El vigésimo séptimo libro

En literatura, cuanto más adule el escritor al lector con su pelo sucio, hirsuto, graso, aburrido y a raya, más querrá este leerlo, correrá a comprarlo por miles de ejemplares y lo repasará como un talismán de mediocridad fraternal. Houellebecq mismo me lo había explicado una vez:

-Si quieres tener lectores, ¡ponte a su nivel! Haz de ti un personaje tan plano, borroso, mediocre, feo y vergonzoso como ellos. Ese es el secreto, Marc-Édouard. Quieres elevar demasiado al lector sobre la tierra, transportarlo al cielo de tu loco amor por la vida y por los hombres. Eso les acompleja. Eso les humilla y por tanto te evitan, te rechazan, y acaban por despreciarte y odiarte.

Michel tenía razón. Un best seller siempre tiene razón.

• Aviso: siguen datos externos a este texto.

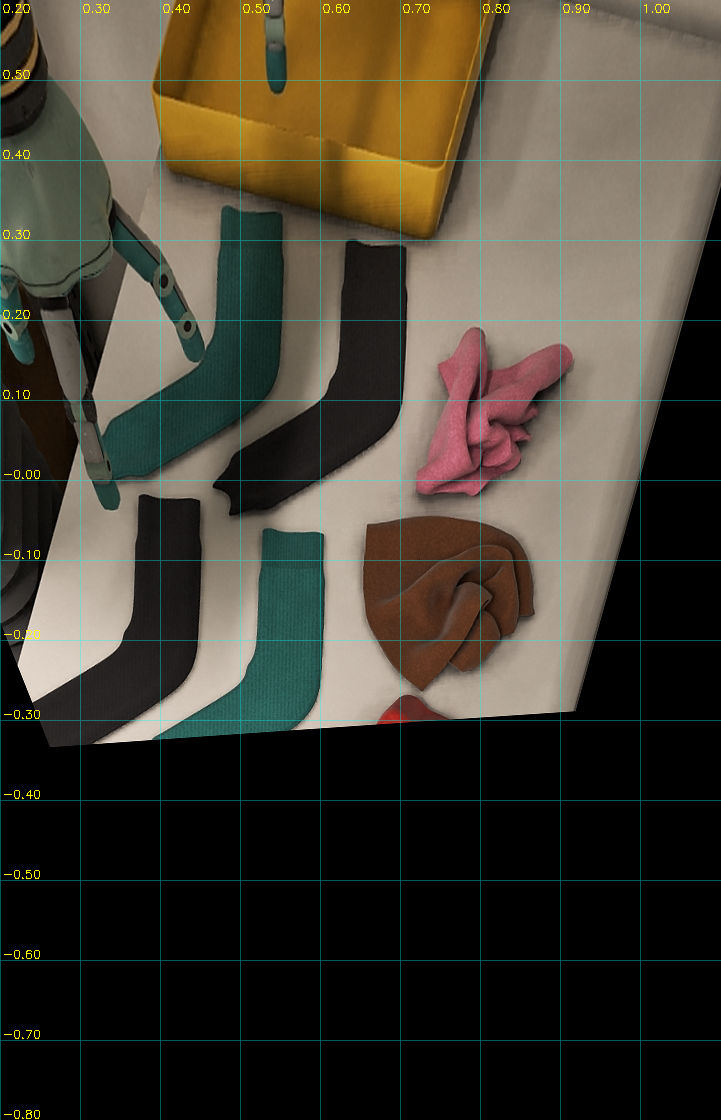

Decir que vivíamos en el 103, calle de la Convención, Michel y yo… Cada uno en un piso, frente a frente. ¡Teníamos la misma dirección! Ha cambiado de nombre desde entonces. Si viviera todavía allí, Houllebecq viviría en “14, calle Oscar-Roty”. No se sabe apenas quién era Oscar Roty… En las monedas de un franco fue él quien grabó al sembrador con gesto elegante, vestido con traje de baile en los campos con el sol ocultándose. Si uno se acerca la moneda a los ojos, puede verse su firma: O. Roty. Guardo una de recuerdo. Es sin dudarlo con una moneda de Oscar Roty que el Destino ha jugado nuestra suerte: “cruz, es Michel quien tendrá éxito. Cara, es Marc-Édouard…” Nada ha cambiado aquí, Michel. El patio sigue siendo triste y gris, a veces beige. Con un poco más de vegetación y unas cuantas palomas menos. Desde mi casa miro tu ventana. Tu ex-ventana. Yo vivo en la primera planta, tú lo hacías en la quinta. Ya entonces me sobrepasabas. Una pareja ocupó tu apartamento, una pareja como esas que sueles detestar en tus libros. El balcón está vacío y la luz se apaga temprano, no como en tu época. Acuérdate, Michel, que eras el último en apagar la lámpara antes de dormir… ¿Cómo habría podido yo imaginar que todo lo que escribiera (miles de páginas) no serviría para nada y que tú, por la tarde, volviendo a casa, reflexionarías sobre una o dos frases para anotarlas el fin de semana siguiente, y que eso bastaría para hacer de ti “el mayor escritor contemporáneo”?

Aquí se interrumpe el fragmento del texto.